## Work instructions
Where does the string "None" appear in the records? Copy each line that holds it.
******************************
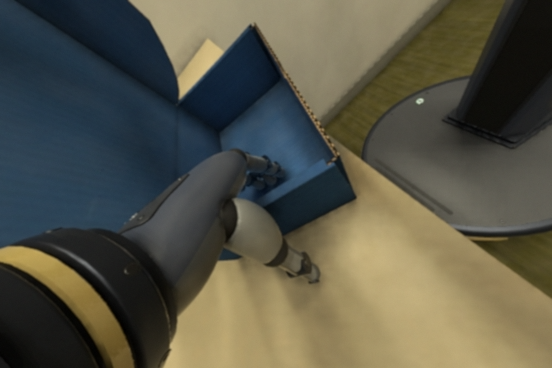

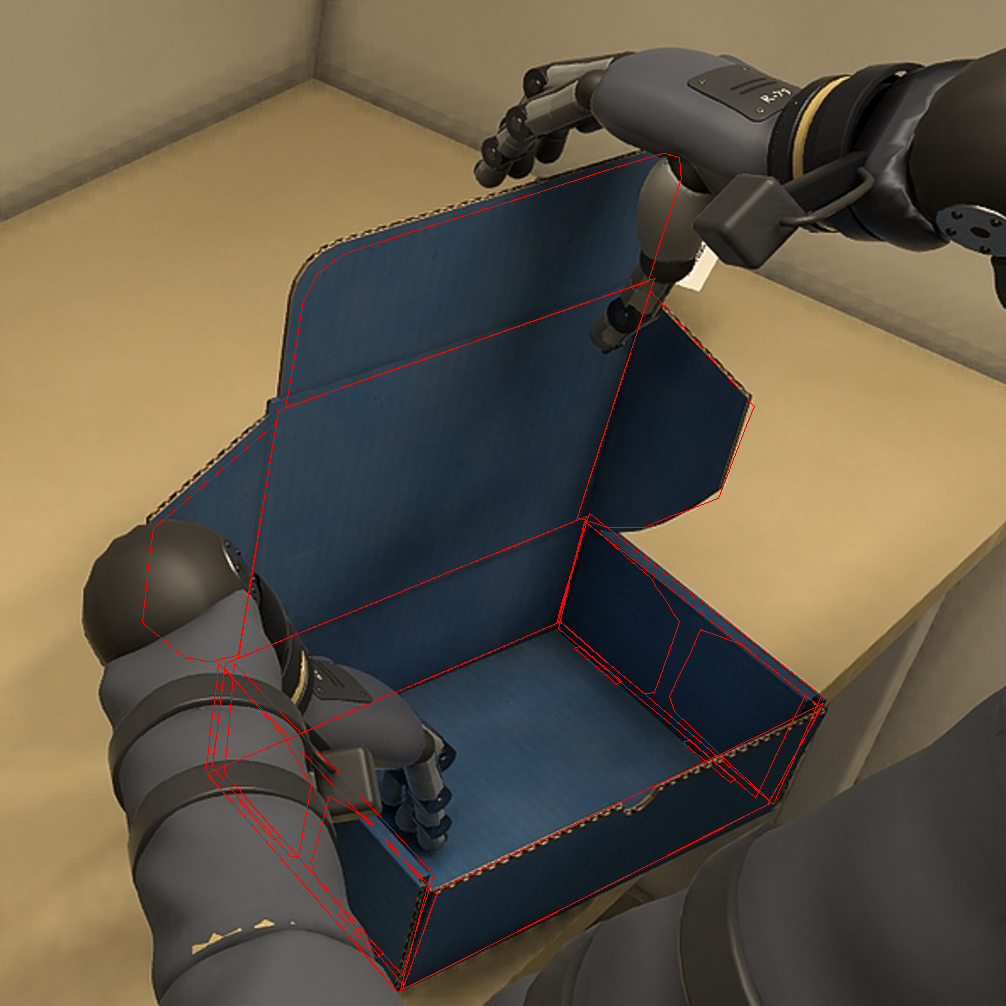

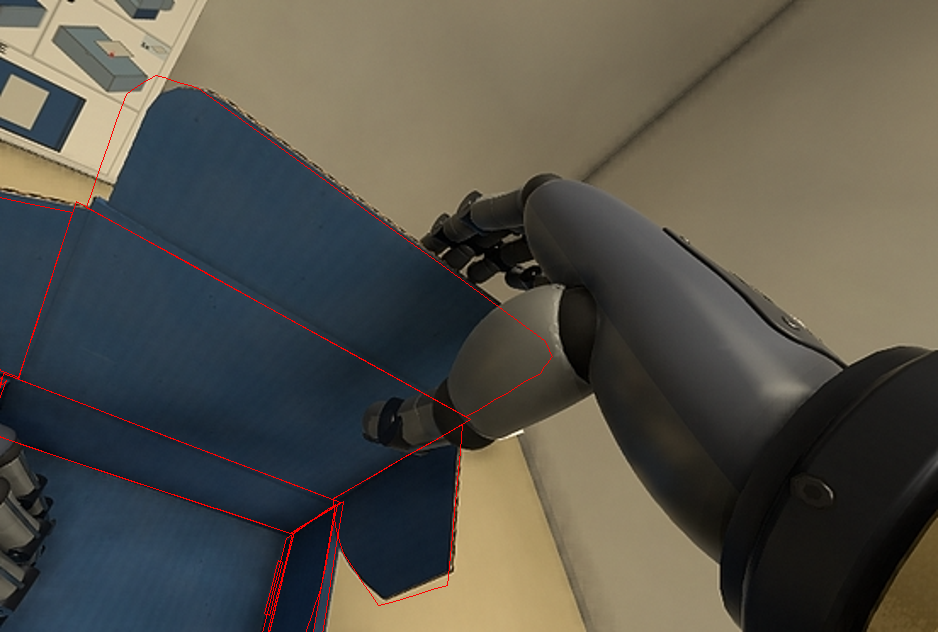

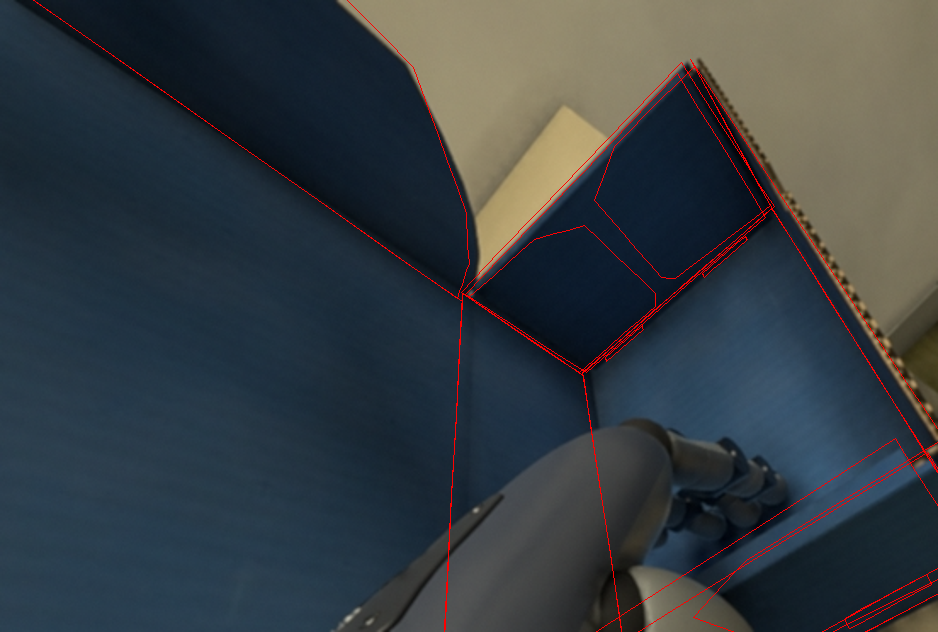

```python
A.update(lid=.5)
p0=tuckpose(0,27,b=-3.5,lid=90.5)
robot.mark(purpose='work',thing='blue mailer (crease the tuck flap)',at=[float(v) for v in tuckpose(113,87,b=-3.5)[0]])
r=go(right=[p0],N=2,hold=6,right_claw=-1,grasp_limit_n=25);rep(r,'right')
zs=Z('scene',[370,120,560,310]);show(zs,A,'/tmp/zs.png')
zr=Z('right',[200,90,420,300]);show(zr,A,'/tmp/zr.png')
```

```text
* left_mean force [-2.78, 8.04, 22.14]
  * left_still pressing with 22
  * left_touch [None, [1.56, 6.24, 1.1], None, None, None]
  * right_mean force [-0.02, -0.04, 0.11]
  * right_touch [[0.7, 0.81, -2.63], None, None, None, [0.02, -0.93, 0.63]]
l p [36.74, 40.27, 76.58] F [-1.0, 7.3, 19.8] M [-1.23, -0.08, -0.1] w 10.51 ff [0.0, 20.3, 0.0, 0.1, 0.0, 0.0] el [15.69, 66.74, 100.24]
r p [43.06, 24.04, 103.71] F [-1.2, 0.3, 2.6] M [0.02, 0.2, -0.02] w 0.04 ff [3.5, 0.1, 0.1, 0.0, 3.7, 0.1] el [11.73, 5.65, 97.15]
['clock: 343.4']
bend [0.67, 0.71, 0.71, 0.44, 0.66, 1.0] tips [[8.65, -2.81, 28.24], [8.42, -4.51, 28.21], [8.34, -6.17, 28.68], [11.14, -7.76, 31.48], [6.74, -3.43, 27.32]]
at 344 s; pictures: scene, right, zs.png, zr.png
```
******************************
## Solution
  * left_touch [None, [1.56, 6.24, 1.1], None, None, None]
  * right_touch [[0.7, 0.81, -2.63], None, None, None, [0.02, -0.93, 0.63]]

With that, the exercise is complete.